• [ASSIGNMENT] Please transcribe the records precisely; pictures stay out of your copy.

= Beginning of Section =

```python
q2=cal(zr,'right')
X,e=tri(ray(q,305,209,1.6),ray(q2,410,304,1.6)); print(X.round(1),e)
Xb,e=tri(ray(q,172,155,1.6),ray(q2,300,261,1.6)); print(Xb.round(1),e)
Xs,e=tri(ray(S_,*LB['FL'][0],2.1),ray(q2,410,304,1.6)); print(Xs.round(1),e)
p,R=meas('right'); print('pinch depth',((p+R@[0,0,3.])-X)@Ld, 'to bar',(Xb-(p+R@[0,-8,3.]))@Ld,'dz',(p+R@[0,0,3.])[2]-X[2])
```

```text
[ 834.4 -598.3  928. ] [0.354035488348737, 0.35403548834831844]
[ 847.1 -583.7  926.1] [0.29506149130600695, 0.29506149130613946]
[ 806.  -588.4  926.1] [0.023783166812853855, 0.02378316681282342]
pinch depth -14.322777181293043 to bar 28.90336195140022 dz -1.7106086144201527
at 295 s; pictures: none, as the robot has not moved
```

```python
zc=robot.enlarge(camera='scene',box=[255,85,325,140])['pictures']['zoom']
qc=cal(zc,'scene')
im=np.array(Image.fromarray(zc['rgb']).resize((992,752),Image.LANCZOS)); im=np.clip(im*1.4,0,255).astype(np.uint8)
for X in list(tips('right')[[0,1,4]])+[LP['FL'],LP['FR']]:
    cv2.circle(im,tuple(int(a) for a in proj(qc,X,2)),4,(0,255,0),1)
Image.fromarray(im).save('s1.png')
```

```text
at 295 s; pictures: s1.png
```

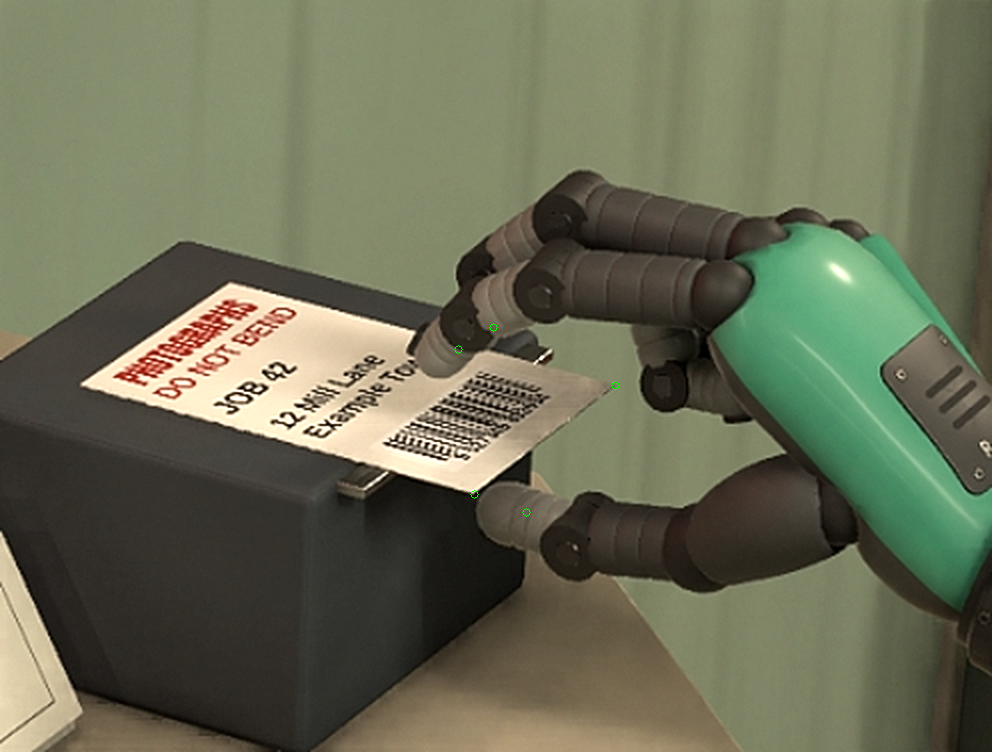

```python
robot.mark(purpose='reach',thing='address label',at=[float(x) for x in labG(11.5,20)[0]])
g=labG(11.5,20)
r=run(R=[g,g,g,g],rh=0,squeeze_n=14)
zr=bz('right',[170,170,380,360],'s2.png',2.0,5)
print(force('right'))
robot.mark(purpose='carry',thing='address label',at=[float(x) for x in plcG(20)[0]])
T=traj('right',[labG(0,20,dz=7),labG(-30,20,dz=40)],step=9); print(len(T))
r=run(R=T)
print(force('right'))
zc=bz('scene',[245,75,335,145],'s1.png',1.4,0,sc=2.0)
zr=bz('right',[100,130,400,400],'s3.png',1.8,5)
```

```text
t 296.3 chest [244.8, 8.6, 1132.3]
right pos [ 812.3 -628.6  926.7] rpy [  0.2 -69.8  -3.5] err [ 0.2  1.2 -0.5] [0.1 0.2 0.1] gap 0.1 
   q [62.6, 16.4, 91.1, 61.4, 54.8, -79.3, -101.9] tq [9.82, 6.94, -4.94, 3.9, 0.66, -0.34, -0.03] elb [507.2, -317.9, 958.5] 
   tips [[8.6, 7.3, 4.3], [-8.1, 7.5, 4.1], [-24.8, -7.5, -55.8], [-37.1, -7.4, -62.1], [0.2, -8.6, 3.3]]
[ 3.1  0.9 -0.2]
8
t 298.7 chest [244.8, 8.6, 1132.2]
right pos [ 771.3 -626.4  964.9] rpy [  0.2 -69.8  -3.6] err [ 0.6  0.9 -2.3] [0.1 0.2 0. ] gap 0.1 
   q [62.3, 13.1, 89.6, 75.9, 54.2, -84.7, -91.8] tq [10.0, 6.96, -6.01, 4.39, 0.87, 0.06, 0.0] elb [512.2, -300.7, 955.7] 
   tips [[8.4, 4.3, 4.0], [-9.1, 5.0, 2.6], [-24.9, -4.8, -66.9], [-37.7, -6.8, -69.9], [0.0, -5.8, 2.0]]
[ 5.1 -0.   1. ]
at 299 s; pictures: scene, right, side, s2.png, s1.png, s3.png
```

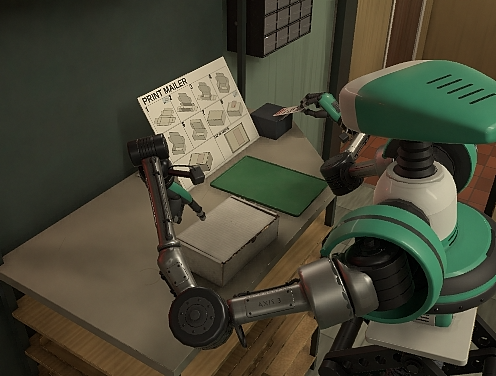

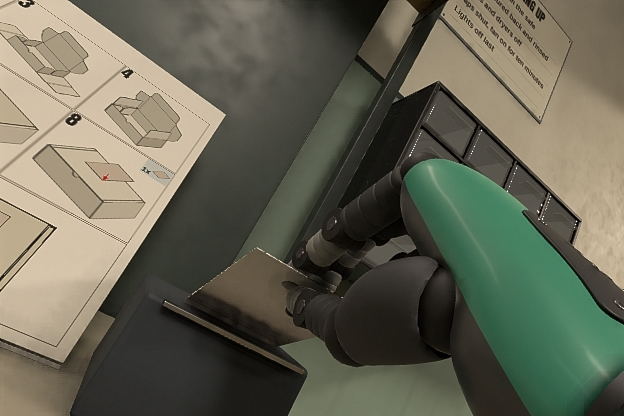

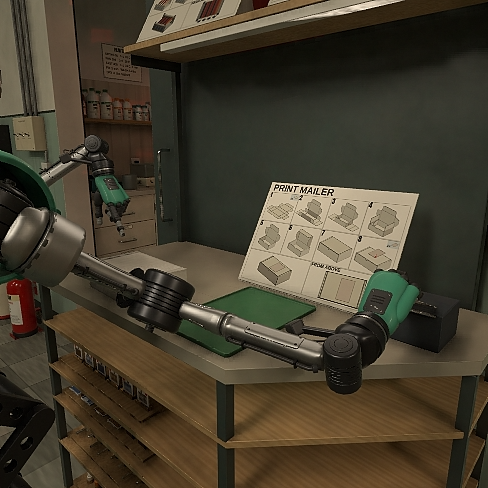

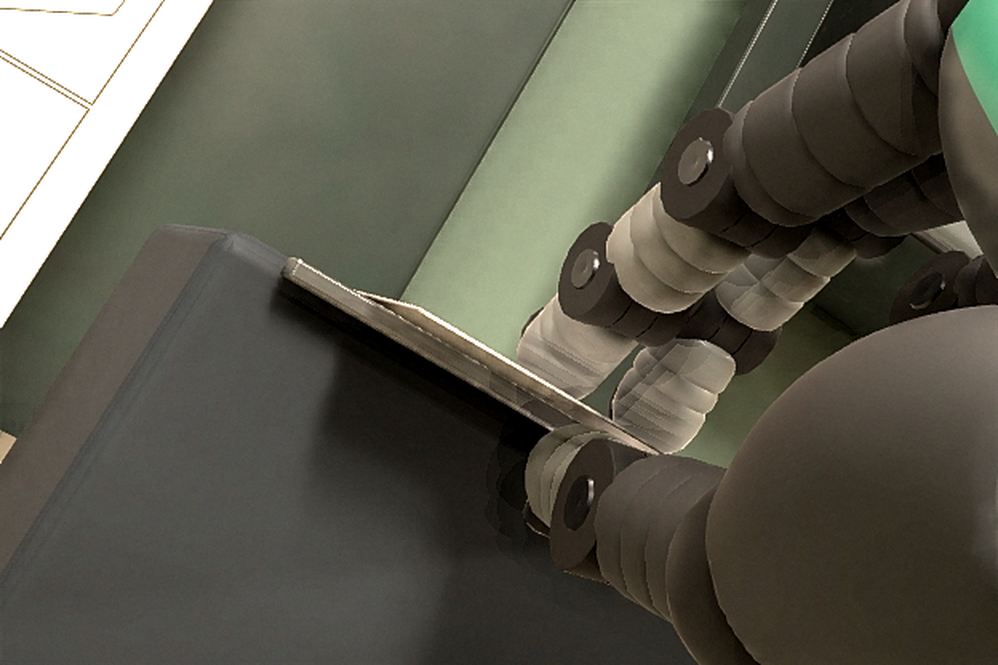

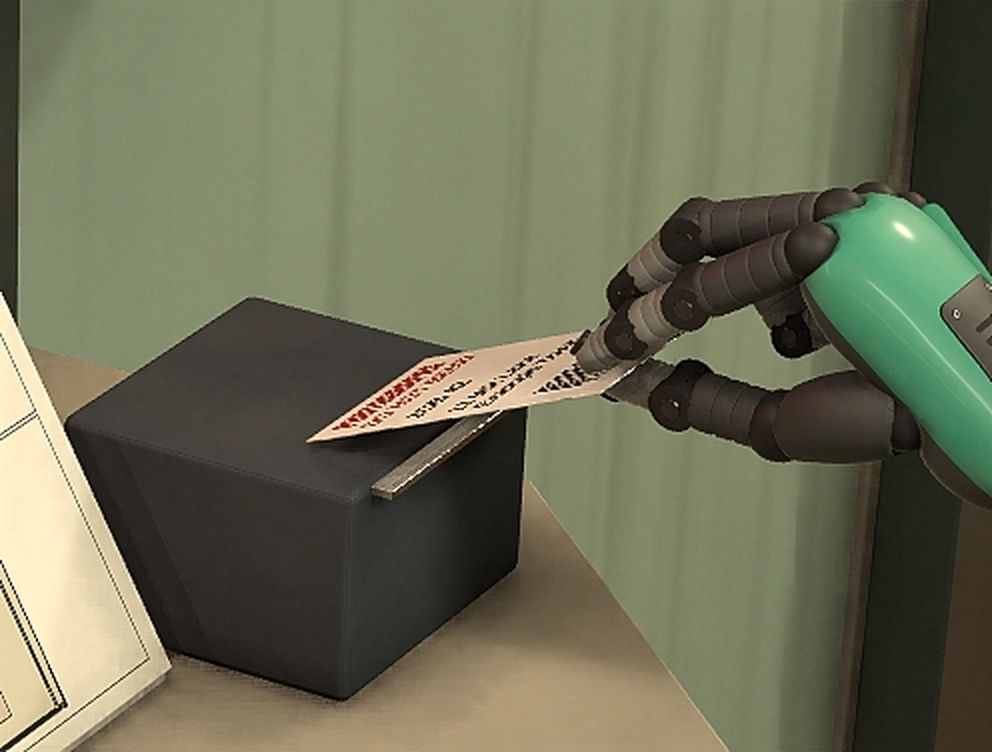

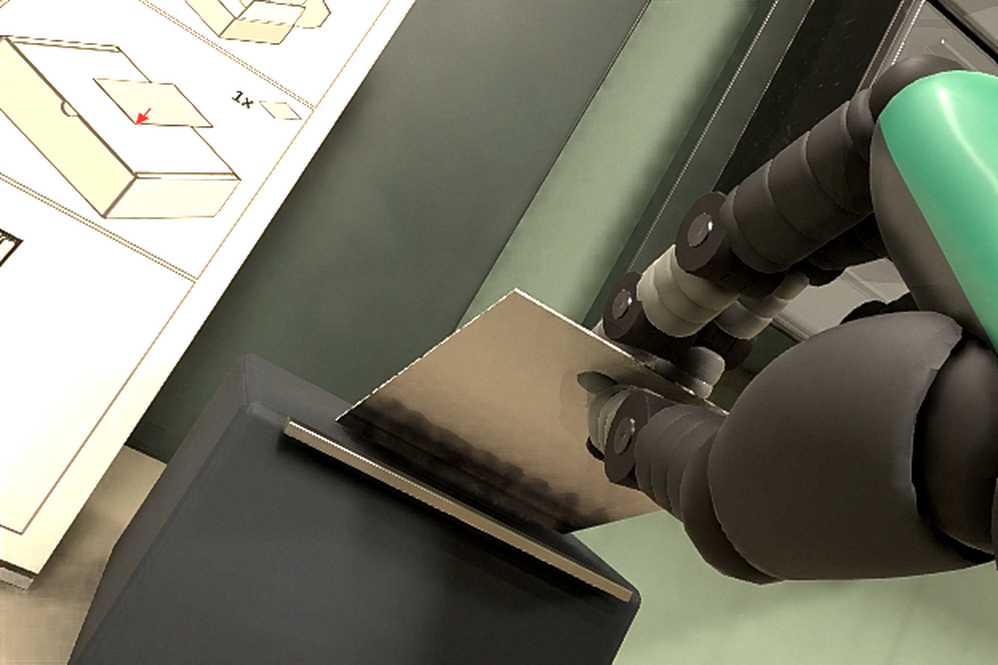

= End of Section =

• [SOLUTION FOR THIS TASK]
```python
q2=cal(zr,'right')
X,e=tri(ray(q,305,209,1.6),ray(q2,410,304,1.6)); print(X.round(1),e)
Xb,e=tri(ray(q,172,155,1.6),ray(q2,300,261,1.6)); print(Xb.round(1),e)
Xs,e=tri(ray(S_,*LB['FL'][0],2.1),ray(q2,410,304,1.6)); print(Xs.round(1),e)
p,R=meas('right'); print('pinch depth',((p+R@[0,0,3.])-X)@Ld, 'to bar',(Xb-(p+R@[0,-8,3.]))@Ld,'dz',(p+R@[0,0,3.])[2]-X[2])
```

```text
[ 834.4 -598.3  928. ] [0.354035488348737, 0.35403548834831844]
[ 847.1 -583.7  926.1] [0.29506149130600695, 0.29506149130613946]
[ 806.  -588.4  926.1] [0.023783166812853855, 0.02378316681282342]
pinch depth -14.322777181293043 to bar 28.90336195140022 dz -1.7106086144201527
at 295 s; pictures: none, as the robot has not moved
```

```python
zc=robot.enlarge(camera='scene',box=[255,85,325,140])['pictures']['zoom']
qc=cal(zc,'scene')
im=np.array(Image.fromarray(zc['rgb']).resize((992,752),Image.LANCZOS)); im=np.clip(im*1.4,0,255).astype(np.uint8)
for X in list(tips('right')[[0,1,4]])+[LP['FL'],LP['FR']]:
    cv2.circle(im,tuple(int(a) for a in proj(qc,X,2)),4,(0,255,0),1)
Image.fromarray(im).save('s1.png')
```

```text
at 295 s; pictures: s1.png
```


```python
robot.mark(purpose='reach',thing='address label',at=[float(x) for x in labG(11.5,20)[0]])
g=labG(11.5,20)
r=run(R=[g,g,g,g],rh=0,squeeze_n=14)
zr=bz('right',[170,170,380,360],'s2.png',2.0,5)
print(force('right'))
robot.mark(purpose='carry',thing='address label',at=[float(x) for x in plcG(20)[0]])
T=traj('right',[labG(0,20,dz=7),labG(-30,20,dz=40)],step=9); print(len(T))
r=run(R=T)
print(force('right'))
zc=bz('scene',[245,75,335,145],'s1.png',1.4,0,sc=2.0)
zr=bz('right',[100,130,400,400],'s3.png',1.8,5)
```

```text
t 296.3 chest [244.8, 8.6, 1132.3]
right pos [ 812.3 -628.6  926.7] rpy [  0.2 -69.8  -3.5] err [ 0.2  1.2 -0.5] [0.1 0.2 0.1] gap 0.1 
   q [62.6, 16.4, 91.1, 61.4, 54.8, -79.3, -101.9] tq [9.82, 6.94, -4.94, 3.9, 0.66, -0.34, -0.03] elb [507.2, -317.9, 958.5] 
   tips [[8.6, 7.3, 4.3], [-8.1, 7.5, 4.1], [-24.8, -7.5, -55.8], [-37.1, -7.4, -62.1], [0.2, -8.6, 3.3]]
[ 3.1  0.9 -0.2]
8
t 298.7 chest [244.8, 8.6, 1132.2]
right pos [ 771.3 -626.4  964.9] rpy [  0.2 -69.8  -3.6] err [ 0.6  0.9 -2.3] [0.1 0.2 0. ] gap 0.1 
   q [62.3, 13.1, 89.6, 75.9, 54.2, -84.7, -91.8] tq [10.0, 6.96, -6.01, 4.39, 0.87, 0.06, 0.0] elb [512.2, -300.7, 955.7] 
   tips [[8.4, 4.3, 4.0], [-9.1, 5.0, 2.6], [-24.9, -4.8, -66.9], [-37.7, -6.8, -69.9], [0.0, -5.8, 2.0]]
[ 5.1 -0.   1. ]
at 299 s; pictures: scene, right, side, s2.png, s1.png, s3.png
```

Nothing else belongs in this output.